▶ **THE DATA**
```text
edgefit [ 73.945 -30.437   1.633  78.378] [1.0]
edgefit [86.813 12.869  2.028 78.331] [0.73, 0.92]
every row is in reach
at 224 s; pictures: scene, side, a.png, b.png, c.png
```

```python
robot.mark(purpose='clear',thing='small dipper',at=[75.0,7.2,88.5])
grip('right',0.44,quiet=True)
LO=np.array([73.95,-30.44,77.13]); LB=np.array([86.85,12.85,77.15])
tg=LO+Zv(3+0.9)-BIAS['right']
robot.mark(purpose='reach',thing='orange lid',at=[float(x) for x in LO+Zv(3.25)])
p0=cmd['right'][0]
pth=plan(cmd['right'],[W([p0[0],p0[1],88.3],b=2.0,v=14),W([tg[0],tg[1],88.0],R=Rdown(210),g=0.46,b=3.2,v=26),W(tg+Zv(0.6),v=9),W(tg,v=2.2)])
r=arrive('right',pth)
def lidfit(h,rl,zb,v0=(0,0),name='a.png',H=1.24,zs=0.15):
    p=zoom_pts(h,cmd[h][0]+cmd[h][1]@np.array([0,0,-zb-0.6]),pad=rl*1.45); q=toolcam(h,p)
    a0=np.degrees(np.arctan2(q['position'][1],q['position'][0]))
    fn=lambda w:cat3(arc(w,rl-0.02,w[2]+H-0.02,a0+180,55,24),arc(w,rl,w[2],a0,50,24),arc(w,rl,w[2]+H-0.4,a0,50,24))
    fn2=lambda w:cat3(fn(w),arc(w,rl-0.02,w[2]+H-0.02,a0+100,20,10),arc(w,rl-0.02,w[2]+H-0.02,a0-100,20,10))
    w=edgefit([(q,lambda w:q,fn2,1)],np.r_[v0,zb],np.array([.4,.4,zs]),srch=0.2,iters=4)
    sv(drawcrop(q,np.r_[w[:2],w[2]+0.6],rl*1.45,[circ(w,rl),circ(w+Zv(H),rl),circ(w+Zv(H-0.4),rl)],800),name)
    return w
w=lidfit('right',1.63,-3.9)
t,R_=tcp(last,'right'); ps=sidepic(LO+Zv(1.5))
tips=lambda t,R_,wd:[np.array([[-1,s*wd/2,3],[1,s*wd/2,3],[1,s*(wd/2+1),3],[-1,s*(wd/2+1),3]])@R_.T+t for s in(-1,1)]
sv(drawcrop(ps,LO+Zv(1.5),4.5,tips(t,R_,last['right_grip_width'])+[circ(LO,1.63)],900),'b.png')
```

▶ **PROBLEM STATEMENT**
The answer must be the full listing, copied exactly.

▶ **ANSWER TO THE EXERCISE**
```text
edgefit [ 73.945 -30.437   1.633  78.378] [1.0]
edgefit [86.813 12.869  2.028 78.331] [0.73, 0.92]
every row is in reach
at 224 s; pictures: scene, side, a.png, b.png, c.png
```

```python
robot.mark(purpose='clear',thing='small dipper',at=[75.0,7.2,88.5])
grip('right',0.44,quiet=True)
LO=np.array([73.95,-30.44,77.13]); LB=np.array([86.85,12.85,77.15])
tg=LO+Zv(3+0.9)-BIAS['right']
robot.mark(purpose='reach',thing='orange lid',at=[float(x) for x in LO+Zv(3.25)])
p0=cmd['right'][0]
pth=plan(cmd['right'],[W([p0[0],p0[1],88.3],b=2.0,v=14),W([tg[0],tg[1],88.0],R=Rdown(210),g=0.46,b=3.2,v=26),W(tg+Zv(0.6),v=9),W(tg,v=2.2)])
r=arrive('right',pth)
def lidfit(h,rl,zb,v0=(0,0),name='a.png',H=1.24,zs=0.15):
    p=zoom_pts(h,cmd[h][0]+cmd[h][1]@np.array([0,0,-zb-0.6]),pad=rl*1.45); q=toolcam(h,p)
    a0=np.degrees(np.arctan2(q['position'][1],q['position'][0]))
    fn=lambda w:cat3(arc(w,rl-0.02,w[2]+H-0.02,a0+180,55,24),arc(w,rl,w[2],a0,50,24),arc(w,rl,w[2]+H-0.4,a0,50,24))
    fn2=lambda w:cat3(fn(w),arc(w,rl-0.02,w[2]+H-0.02,a0+100,20,10),arc(w,rl-0.02,w[2]+H-0.02,a0-100,20,10))
    w=edgefit([(q,lambda w:q,fn2,1)],np.r_[v0,zb],np.array([.4,.4,zs]),srch=0.2,iters=4)
    sv(drawcrop(q,np.r_[w[:2],w[2]+0.6],rl*1.45,[circ(w,rl),circ(w+Zv(H),rl),circ(w+Zv(H-0.4),rl)],800),name)
    return w
w=lidfit('right',1.63,-3.9)
t,R_=tcp(last,'right'); ps=sidepic(LO+Zv(1.5))
tips=lambda t,R_,wd:[np.array([[-1,s*wd/2,3],[1,s*wd/2,3],[1,s*(wd/2+1),3],[-1,s*(wd/2+1),3]])@R_.T+t for s in(-1,1)]
sv(drawcrop(ps,LO+Zv(1.5),4.5,tips(t,R_,last['right_grip_width'])+[circ(LO,1.63)],900),'b.png')
```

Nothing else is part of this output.